Prefeitura e Furg realizam trabalho pioneiro na gestão de resíduos nas obras municipais

Organizar os canteiros de obras, orientar as empresas e os trabalhadores sobre o descarte correto dos resíduos, reaproveitar o que for possível e dialogar com a comunidade. Essas são as diretrizes gerais do Programa de Educação Ambiental nas obras municipais, uma parceria da Prefeitura Municipal do Rio Grande com a FURG.

Coordenado pelo Gabinete de Programas e Projetos Especiais (GPPE) em parceria com o Programa de Pós-Graduação em Educação Ambiental da Universidade, o projeto teve inicío em fevereiro deste ano e já percorreu obras como a Unidade de Pronto Atendimento do bairro Junção, a Unidade Básica 24h do Cassino, o Posto IV, as obras de drenagem e pavimentação do bairro Getúlio Vargas, o Centro de Iniciação ao Esporte no Parque Marinha e o Centro de Esportes e Artes Unificados do Jockey Clube. Na manhã desta quarta-feira (23) a equipe que desenvolve as ações iniciou mais uma etapa do trabalho nas obras de revitalização da Henrique Pancada, o projeto Orla.

Patrícia Gomes, servidora da GPPE e mestranda em Educação Ambiental na FURG, explica que o projeto nasceu de uma necessidade da pasta. “Precisávamos qualificar o pessoal, engenheiros, arquitetos, fiscais – e também as obras – em relação a gestão dos resíduos. Como não tínhamos um setor na Prefeitura específico para trabalhar essa pauta, nós buscamos a parceria coma Universidade”, comentou.

Ela conta que, após o início do projeto, ocorreram reuniões com os servidores e servidoras da Prefeitura, depois com os responsáveis pelas empresas que estão executando as obras e, na sequência, a realização das oficinas. O próximo passo, destaca, deve ocorrer em dezembro e ampliará a discussão para as comunidades que vivem ao entorno das obras, através de oficinas e discussões sobre temas relacionados ao meio ambiente. “É um processo educativo”, resumiu Patricia.
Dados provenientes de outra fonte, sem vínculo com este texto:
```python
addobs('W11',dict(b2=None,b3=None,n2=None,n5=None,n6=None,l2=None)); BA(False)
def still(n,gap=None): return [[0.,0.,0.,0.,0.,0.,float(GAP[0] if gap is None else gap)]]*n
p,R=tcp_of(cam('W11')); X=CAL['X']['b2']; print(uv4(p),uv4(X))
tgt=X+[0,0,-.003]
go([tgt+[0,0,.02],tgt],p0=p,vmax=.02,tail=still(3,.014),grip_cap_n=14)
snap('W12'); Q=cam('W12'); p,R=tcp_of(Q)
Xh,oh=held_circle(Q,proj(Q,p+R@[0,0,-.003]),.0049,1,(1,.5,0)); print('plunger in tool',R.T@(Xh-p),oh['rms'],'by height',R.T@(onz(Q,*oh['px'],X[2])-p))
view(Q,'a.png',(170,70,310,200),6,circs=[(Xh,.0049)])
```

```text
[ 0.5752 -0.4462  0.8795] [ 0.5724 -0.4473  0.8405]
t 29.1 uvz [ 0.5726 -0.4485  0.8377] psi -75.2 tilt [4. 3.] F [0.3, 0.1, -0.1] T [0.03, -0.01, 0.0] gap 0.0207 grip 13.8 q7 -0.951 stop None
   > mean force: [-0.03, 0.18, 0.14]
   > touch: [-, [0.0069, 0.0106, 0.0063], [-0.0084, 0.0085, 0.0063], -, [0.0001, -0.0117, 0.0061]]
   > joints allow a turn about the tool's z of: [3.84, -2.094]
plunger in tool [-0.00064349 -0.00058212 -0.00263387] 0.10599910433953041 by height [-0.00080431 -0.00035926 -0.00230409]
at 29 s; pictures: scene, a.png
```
Acompanhada pelo também servidor da GPPE, Cláudio Miranda, pelas gestoras ambientais Bruna Barreto e Maryanna Pozenato e pela graduanda de Gestão Ambiental e que faz o seu estágio acadêmico no projeto, Rafaela de Oliveira, a equipe falou sobre os tipos de resíduos de construção civil, suas classes, possibilidades de reaproveitamento e impactos ao meio ambiente. De acordo com o banner apresentado aos trabalhadores, os resúdios Classe A (tijolos, pedras, areia e outros) são trituráveis e podem ser reutilizados em obras públicas, os Classe B (papel, papelão, plástico e madeira) podem ser recicláveis, os Classe C (lixas, massa corrida e outros) são considerados não-recicláveis e os Classe D (tinta, verniz, solvente e pincéis) são tidos como perigosos e podem causar contaminação.

Para Bruna Barreto, que também possui Mestrado em Gerenciamento Costeiro, o projeto é bom para a cidade, para a Universidade e contribui para a relação entre a pesquisa e a prática acadêmica. “Observamos um retorno muito bom, principalmente dos operários que compreendem a proposta e a necessidade deste tipo de trabalho”, ressalta.

Virgilino Júnior, encanador industrial e pedreiro há mais de 10 anos é um exemplo. O trabalhador diz já ter tido experiência sobre o tema e reforça a importância deste tipo de iniciativa no canteiro de obras. “Tive a oportunidade de conhecer trabalho similar, na época do Polo Naval. Precisamos fazer a nossa parte, pois é algo para nós mesmos”, disse. Placas de identificação dos tipos de resíduos e adesivos foram distribuídos no canteiro de obras. Alguns, colados no capacete dos trabalhadores. “Segurança e meio ambiente andam sempre juntas”, concluiu Patrícia, que salientou a participação da Professora Dra. Dione Kitzmann, na consolidação do projeto.